Scientists tap AI to elevate plant-based meat texture for enhanced consumer appeal

First author Skyler St. Pierre and senior author Ellen Kuhl with the team (Image credit: Kurt Hickman/Stanford University).
Researchers at Stanford University in the US are working to close the texture gap between plant-based meat and animal meat by combining a three-dimensional mechanical technique and AI to mimic human sensory experience. The team aims to enhance consumer acceptance of plant-based meat and encourage open-access data to accelerate innovation in the segment.
Viewing the plant-based meat texture challenge from a mechanical engineering angle, the researchers say they are “pioneering a new approach to food texture testing that could pave the way for faux filets that fool even committed carnivores.”
“AI is a powerful tool that lets us find patterns in data that we might not otherwise be able to spot. In our study, we used AI to help us automatically discover the best material model and material parameters for each meat,” Skyler St. Pierre, a PhD student in mechanical engineering and first author of the study, tells Food Ingredients First.
“We used three experimental tests to mimic the chewing process: tension, compression and shear. For tension, we pulled rectangular samples of meat until they broke.”
Testing meat stiffness
The team mechanically tested eight products for the study, including an animal and plant-based hot dog, sausage, turkey and extra firm and firm tofu.
They mounted bits of meat into a machine that mimics human chewing actions.
Ethan C. Darwin, the study’s co-author, testing the samples (Image credit: Kurt Hickman/Stanford University).“For compression, we pushed circular samples down, and for shear, we rotated the top surface of the circular sample while the bottom surface stayed fixed. We made sure that each sample was stretched, compressed or sheared at least 10%,” he explains.
The findings, published in Science of Food, reveal that plant-based sausage and hotdog successfully mimic their animal counterparts, while tofurkey, an American vegan turkey substitute made from a blend of wheat protein and organic tofu, was found to be twice as stiff and tofu twice as soft.
“Our team of undergraduates was most surprised to see how stretchy the animal hotdog was. We didn’t expect the products to stretch to more than 30% before failing,” says St. Pierre.
Ellen Kuhl, professor of mechanical engineering and senior author of the study, adds: “We ranked all eight products by their stiffness, first from mechanical testing and then from our own perception when eating them. What’s really cool is that both rankings were nearly identical.

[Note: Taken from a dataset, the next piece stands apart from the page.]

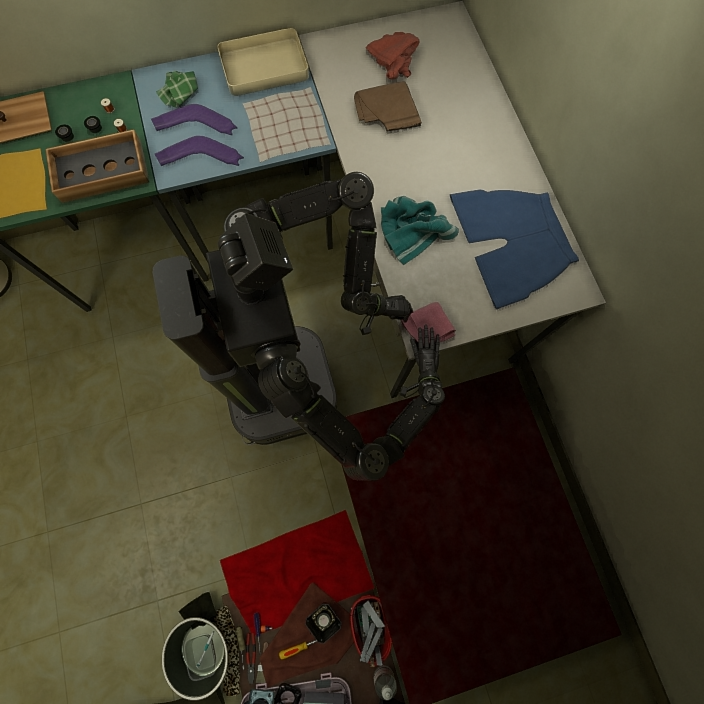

This means we can really taste how stiff a product is.”
The team then used machine learning to process the data from these tests.

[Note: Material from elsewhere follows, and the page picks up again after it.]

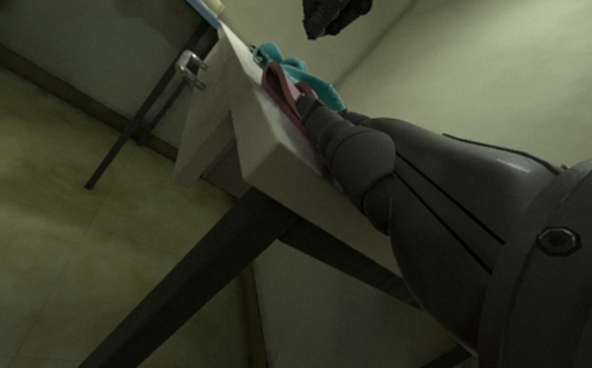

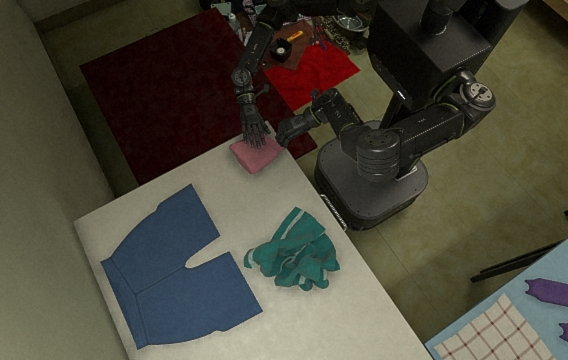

However, Kuhl acknowledges that the team needs more data to utilize AI fully. “We’d like to invite everyone who has a viable product to share it with us to test and make the data available open source for everyone to use.”
The team tested samples of animal and plant-based hot dog, sausage, turkey and extra firm and firm tofu (Image credit:Kurt Hickman/Stanford University).The team’s work was also restricted because some plant-based meats were “either too soft or too crumbly to be able to stretch in tension,” says St. Pierre.
Standardizing alt-meat testing
Food scientists analyze the texture of plant-based meat products to replicate animal meat. However, traditional food testing methods are not standardized and the results are rarely made available to science and the public, making collaboration and cross-study comparisons difficult, flags St. Pierre.
“A second limitation is that the currently used tests do not always include well-defined material properties from materials science. Here, we have defined a standard set of protocols that allow us to determine the material properties of meat in a rigorous manner.”
For Kuhl, standardizing and automating the process to characterize alternative protein products will make testing and comparing these new products “more accessible” and “democratize alternative protein design.”
“This will allow smaller businesses to develop competitive solutions and ultimately accelerate the transition to a healthier food system.”
The AI-based method for food testing can also be applied to soft materials like plant-based seafood.
Driving innovation
In the future, St. Pierre says the team hopes to inspire others to make their data open-access to accelerate the innovation of plant-based meats.
“Our study also provides a clear protocol that others could follow to be able to compare their meats to the ones we tested directly. Lastly, we show that combining both testing and tasting allows for novel insights into how people perceive the material properties of meat,” he says.
The team now plans to create a large open-access database for various animal and plant-based meat and train AI to improve them.The team is currently exploring a collaboration to apply the method to fungi-based products as well, Kuhl tells us. “This is exciting because filamentous fungi can generate a similar texture to animal meat, which many plant-based products can not.”
They also plan to explore if AI can design the optimal formula for a new alternative protein product with desired properties that is both healthy and environmentally friendly.
Meanwhile, the team will “continue testing and tasting meat,” says St. Pierre.
“We have a vision of creating a large open-access database with many types of animal and plant-based meat that we could then train an AI to determine the optimal ingredients for processing methods to make better plant-based meats.”